MR SPEAKER: The member's time has expired.

International Day of Peace

Solomon Islands project 2006

Women During the War (1980-88) exhibition

DR FOSKEY (Molonglo) (4.42): Mr Speaker, today is 21 September, the International Day of Peace in the UN calendar. Hopefully, it is a day when people, communities and nations can share their vision of creating a better world. This year the United Nations has agreed that this day be observed as a global ceasefire day and a day of peace and non-violence. It is a good thing that the ABC is on strike today because there is no news of the kind that the media likes. There is no violence. It is a day of peace and global ceasefire.

There are a number of events scheduled in the ACT. One of them is a concert tonight at the Albert Hall. Members may have received invitations. It is called Peace in Our Time? There will be 85 singers from a number of choirs, and Canberra is a city of choirs. There are new works by Fiona Fraser, Judith Clingan and Glenda Cloughley. It is good to know that things are happening in Canberra, because people know that there is quite a strong community here committed to peace.

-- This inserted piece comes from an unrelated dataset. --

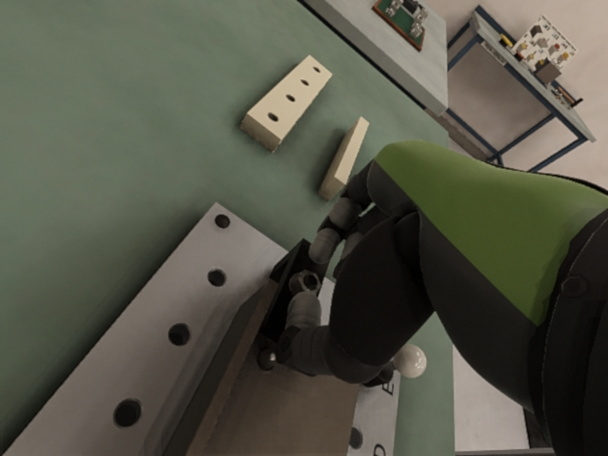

I also got an email from Bob Sobey, who would be known to everyone here, about the global scouting community's work to achieve peace. The ACT branch's gift for peace is the Solomon Islands project 2006. People may have heard Bob talk about this. He does get really excited about it, I think quite understandably. Forty-two people are to go to Honiara to work with the scouts to develop basic infrastructure on a property that will be used for community education, particularly in the area of peace. I think we all understand that that is work that is needed in the Solomon Islands, and Bob and others will be living and working with local scouts for two weeks, getting up at 4 am to go to the markets, camping and so on. All members have this email. They follow the progress of that group through the Internet.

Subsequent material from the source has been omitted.